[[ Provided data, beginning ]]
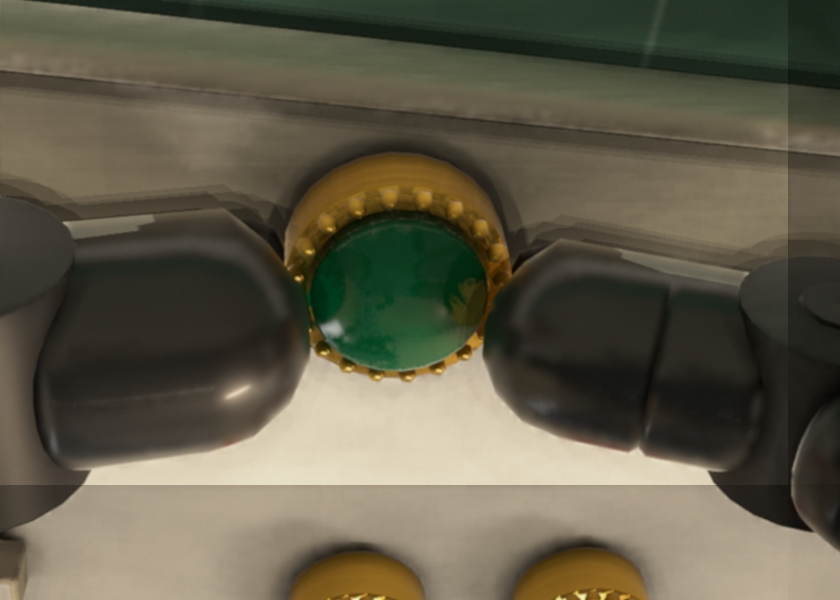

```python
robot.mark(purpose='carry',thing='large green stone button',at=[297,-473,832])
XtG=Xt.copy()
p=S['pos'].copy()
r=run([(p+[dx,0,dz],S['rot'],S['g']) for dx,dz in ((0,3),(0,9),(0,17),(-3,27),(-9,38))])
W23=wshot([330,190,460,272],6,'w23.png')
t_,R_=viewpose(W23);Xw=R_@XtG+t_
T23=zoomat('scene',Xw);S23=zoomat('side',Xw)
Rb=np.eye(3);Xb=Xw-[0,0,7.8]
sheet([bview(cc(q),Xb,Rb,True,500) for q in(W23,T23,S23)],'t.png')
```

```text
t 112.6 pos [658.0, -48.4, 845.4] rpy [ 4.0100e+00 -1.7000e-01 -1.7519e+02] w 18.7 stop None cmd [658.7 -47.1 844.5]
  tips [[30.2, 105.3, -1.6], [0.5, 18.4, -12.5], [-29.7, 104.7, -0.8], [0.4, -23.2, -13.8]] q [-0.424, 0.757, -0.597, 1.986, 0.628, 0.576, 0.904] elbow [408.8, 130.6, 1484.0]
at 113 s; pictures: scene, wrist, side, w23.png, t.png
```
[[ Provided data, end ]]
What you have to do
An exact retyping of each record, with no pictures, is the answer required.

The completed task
```python
robot.mark(purpose='carry',thing='large green stone button',at=[297,-473,832])
XtG=Xt.copy()
p=S['pos'].copy()
r=run([(p+[dx,0,dz],S['rot'],S['g']) for dx,dz in ((0,3),(0,9),(0,17),(-3,27),(-9,38))])
W23=wshot([330,190,460,272],6,'w23.png')
t_,R_=viewpose(W23);Xw=R_@XtG+t_
T23=zoomat('scene',Xw);S23=zoomat('side',Xw)
Rb=np.eye(3);Xb=Xw-[0,0,7.8]
sheet([bview(cc(q),Xb,Rb,True,500) for q in(W23,T23,S23)],'t.png')
```

```text
t 112.6 pos [658.0, -48.4, 845.4] rpy [ 4.0100e+00 -1.7000e-01 -1.7519e+02] w 18.7 stop None cmd [658.7 -47.1 844.5]
  tips [[30.2, 105.3, -1.6], [0.5, 18.4, -12.5], [-29.7, 104.7, -0.8], [0.4, -23.2, -13.8]] q [-0.424, 0.757, -0.597, 1.986, 0.628, 0.576, 0.904] elbow [408.8, 130.6, 1484.0]
at 113 s; pictures: scene, wrist, side, w23.png, t.png
```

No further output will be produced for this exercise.